Tuesday 28 February 2017

System playing catch-up to families' needs

Katherine Donnelly

Katherine Donnelly

IT is the simplest of sums: a plethora of new housing estates plus more children equals rising demand for school places.

Gorey in Co Wexford has become the latest example of how the education system continues to play catch-up with the needs of young families in rapidly developing areas.

The signs of an explosion in demand for extra classrooms in Gorey, which has only one post-primary school, have been obvious for years. The population of the town has risen by 50pc to about 8,000 in the past decade.

Some of the town's outlying rural areas have seen even bigger percentage rises.

Elsewhere, Balbriggan was a high-profile flashpoint of inadequate school planning a few years ago when immigrant families in the north-county Dublin town found themselves squeezed out of schools.

It forced the emergency opening of a new primary school.

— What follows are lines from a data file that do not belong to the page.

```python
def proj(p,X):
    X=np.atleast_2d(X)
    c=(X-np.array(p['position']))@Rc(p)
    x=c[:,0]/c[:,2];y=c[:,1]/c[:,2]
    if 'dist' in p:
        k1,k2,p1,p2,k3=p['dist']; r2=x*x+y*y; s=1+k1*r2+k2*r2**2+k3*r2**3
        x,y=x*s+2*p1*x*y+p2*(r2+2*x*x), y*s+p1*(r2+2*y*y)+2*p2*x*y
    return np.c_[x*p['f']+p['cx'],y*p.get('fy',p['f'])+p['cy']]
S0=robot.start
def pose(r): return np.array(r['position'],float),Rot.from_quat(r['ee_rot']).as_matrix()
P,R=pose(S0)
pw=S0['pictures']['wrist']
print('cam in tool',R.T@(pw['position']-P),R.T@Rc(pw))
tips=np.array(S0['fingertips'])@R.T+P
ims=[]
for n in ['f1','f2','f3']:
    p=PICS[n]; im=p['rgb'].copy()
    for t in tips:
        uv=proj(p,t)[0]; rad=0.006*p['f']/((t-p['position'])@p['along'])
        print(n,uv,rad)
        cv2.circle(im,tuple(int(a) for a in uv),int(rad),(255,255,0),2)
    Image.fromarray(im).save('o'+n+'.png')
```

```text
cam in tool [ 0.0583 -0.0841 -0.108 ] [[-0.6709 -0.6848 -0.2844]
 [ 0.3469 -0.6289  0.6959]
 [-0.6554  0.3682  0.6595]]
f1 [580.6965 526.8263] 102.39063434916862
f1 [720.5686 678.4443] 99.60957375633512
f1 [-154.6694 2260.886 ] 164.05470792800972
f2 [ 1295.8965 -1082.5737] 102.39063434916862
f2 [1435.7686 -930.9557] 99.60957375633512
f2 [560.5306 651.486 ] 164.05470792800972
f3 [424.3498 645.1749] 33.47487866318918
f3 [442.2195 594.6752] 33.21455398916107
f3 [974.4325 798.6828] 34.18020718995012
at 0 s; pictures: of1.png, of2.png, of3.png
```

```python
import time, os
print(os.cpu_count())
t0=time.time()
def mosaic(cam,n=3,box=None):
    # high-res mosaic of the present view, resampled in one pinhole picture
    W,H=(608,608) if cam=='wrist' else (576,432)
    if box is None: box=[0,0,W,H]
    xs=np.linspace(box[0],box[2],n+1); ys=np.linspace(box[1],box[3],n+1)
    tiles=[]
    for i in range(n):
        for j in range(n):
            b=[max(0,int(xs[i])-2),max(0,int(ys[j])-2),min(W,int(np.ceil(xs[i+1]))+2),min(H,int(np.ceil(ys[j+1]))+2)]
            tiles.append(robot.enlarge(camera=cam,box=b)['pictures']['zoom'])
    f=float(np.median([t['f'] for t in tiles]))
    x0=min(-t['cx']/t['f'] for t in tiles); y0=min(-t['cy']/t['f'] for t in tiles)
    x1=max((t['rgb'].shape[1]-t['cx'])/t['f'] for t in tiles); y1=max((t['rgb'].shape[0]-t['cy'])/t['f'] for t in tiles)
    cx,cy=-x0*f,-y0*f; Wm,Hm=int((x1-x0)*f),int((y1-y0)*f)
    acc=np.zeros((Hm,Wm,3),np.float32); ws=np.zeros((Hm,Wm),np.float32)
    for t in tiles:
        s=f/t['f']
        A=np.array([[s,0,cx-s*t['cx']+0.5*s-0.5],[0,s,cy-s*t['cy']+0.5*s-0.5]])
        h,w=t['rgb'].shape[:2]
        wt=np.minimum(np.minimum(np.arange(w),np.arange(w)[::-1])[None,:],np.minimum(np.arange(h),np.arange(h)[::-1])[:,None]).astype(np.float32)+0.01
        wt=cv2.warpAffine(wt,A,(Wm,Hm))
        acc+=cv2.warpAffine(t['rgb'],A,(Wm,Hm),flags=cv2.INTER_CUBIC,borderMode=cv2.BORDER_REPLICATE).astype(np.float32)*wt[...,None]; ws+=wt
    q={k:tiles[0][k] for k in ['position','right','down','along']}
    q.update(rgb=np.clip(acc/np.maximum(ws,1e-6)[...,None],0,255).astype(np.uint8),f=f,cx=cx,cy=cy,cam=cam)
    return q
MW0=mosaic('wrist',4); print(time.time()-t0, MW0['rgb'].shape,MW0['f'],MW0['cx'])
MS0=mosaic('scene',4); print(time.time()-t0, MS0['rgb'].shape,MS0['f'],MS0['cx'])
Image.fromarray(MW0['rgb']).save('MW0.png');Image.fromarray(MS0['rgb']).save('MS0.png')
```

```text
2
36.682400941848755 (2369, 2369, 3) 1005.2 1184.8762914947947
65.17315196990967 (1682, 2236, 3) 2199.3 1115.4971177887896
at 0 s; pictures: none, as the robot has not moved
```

The house-building boom in Dublin 15 also forced a rushed decision by the Department of Education to open a primary school in the sprawling suburbs west of the capital.

Schools in other areas, mainly in the extended Dublin commuter belt, have felt similar pressures.

In 2007, the Department of Education set up a Developing Areas Unit to try to keep pace with demand by identifying the areas of rapid population growth and fast-tracking school building.

In 2006, the people of Gorey were promised a second post-primary school.

The best guess now is that it won't open before September 2012.